- Education: Central High School; Princeton University; Harvard Medical School;
- Occupation: Professor of medicine
- Medical career
- Field: Medicine
- Institutions: Johns Hopkins University School of Medicine; University of California, San Francisco; Zuckerberg San Francisco General Hospital and Trauma Center;
- Research: Kidney disease; Cardiovascular disease; Health disparities;

= Neil R. Powe =

American professor of medicine

Neil R. Powe is an American professor of medicine at the University of California, San Francisco and the chief of medicine at the Zuckerberg San Francisco General Hospital and Trauma Center. Previously he was professor of medicine at the Johns Hopkins University School of Medicine. His research has mainly related to kidney disease, cardiovascular disease and health disparities.

== Biography ==
Neil R. Powe attended Central High School and is an alumnus in the school's Hall of Fame. He earned a bachelor's degree in biochemistry from Princeton University, a medical degree at Harvard Medical School and a master’s in public health at Harvard School of Public Health. He completed residency in internal medicine, was a Robert Wood Johnson Clinical Scholar and completed a master’s in business administration at the University of Pennsylvania.

In 1986 Powe joined the faculty of Johns Hopkins University School of Medicine and the Bloomberg School of Public Health, where he became the James F. Fries University distinguished professor.

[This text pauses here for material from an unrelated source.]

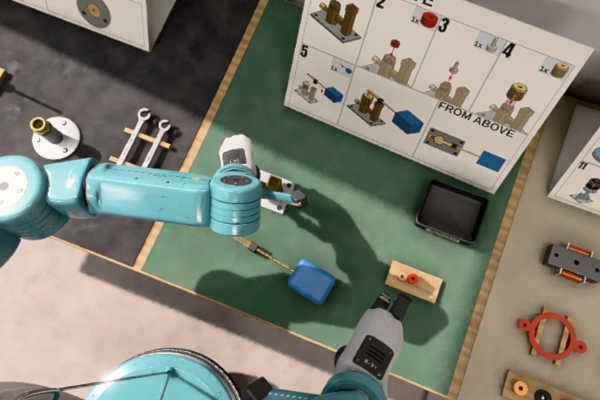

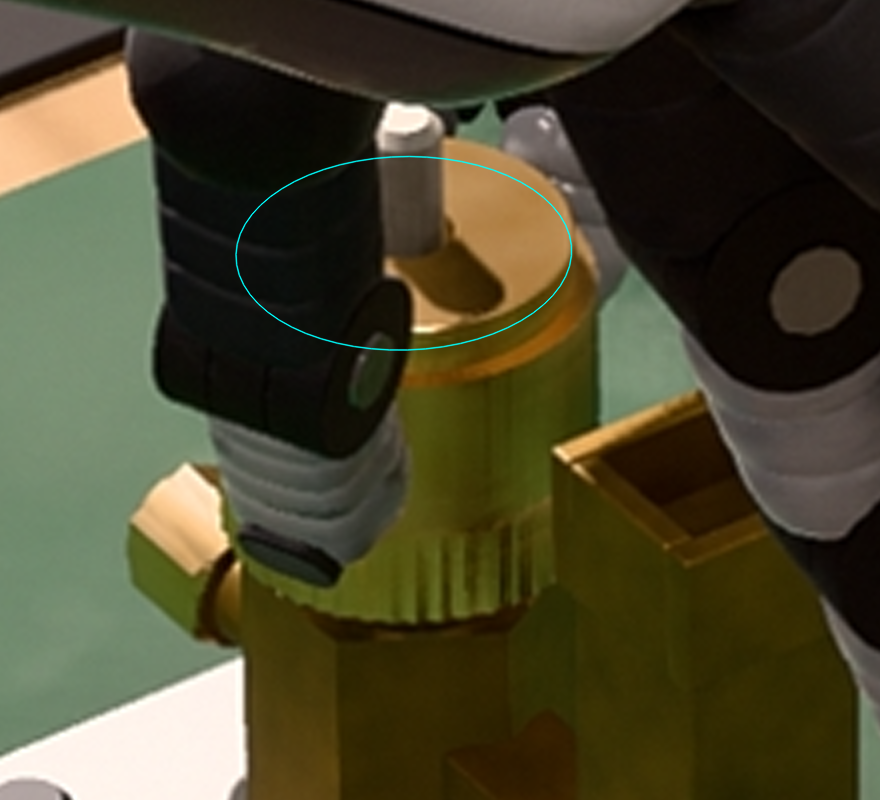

In 2009, he joined the University of California San Francisco. He leads the University of California San Francisco Medicine Service at the Priscilla Chan and Mark Zuckerberg San Francisco General Hospital. In 2020, he co-authored a paper on the implications of removing race adjustment in kidney function calculations. In 2022, he received a Heros and Heart award from the San Francisco General Foundation for his work on health equity. In 2024, he was named by Time100Health as one of the most influential people in health.

== Awards and honors ==
- Fellow in the American Association for the Advancement of Science
- Diversity Award - Association of Professors of Medicine
- John M. Eisenberg Award for Career Achievement in Research - Society of General Internal Medicine
- Distinguished Educator Award - Association for Clinical Research Training
- Belding Scribner Award - American Society of Nephrology

==Selected publications==
- Gross, Cary P. (1999). "The relation between funding by the National Institutes of Health and the burden of disease" (Co-author)
- Garg, Pushkal P. (1999). "Effect of the ownership of dialysis facilities on patients' survival and referral for transplantation" (Co-author)
- Thiemann, David R. (1999). "The association between hospital volume and survival after acute myocardial infarction in elderly patients" (Co-author)
- Diao, J. A. (2021). "Clinical Implications of Removing Race From Estimates of Kidney Function" (Co-author)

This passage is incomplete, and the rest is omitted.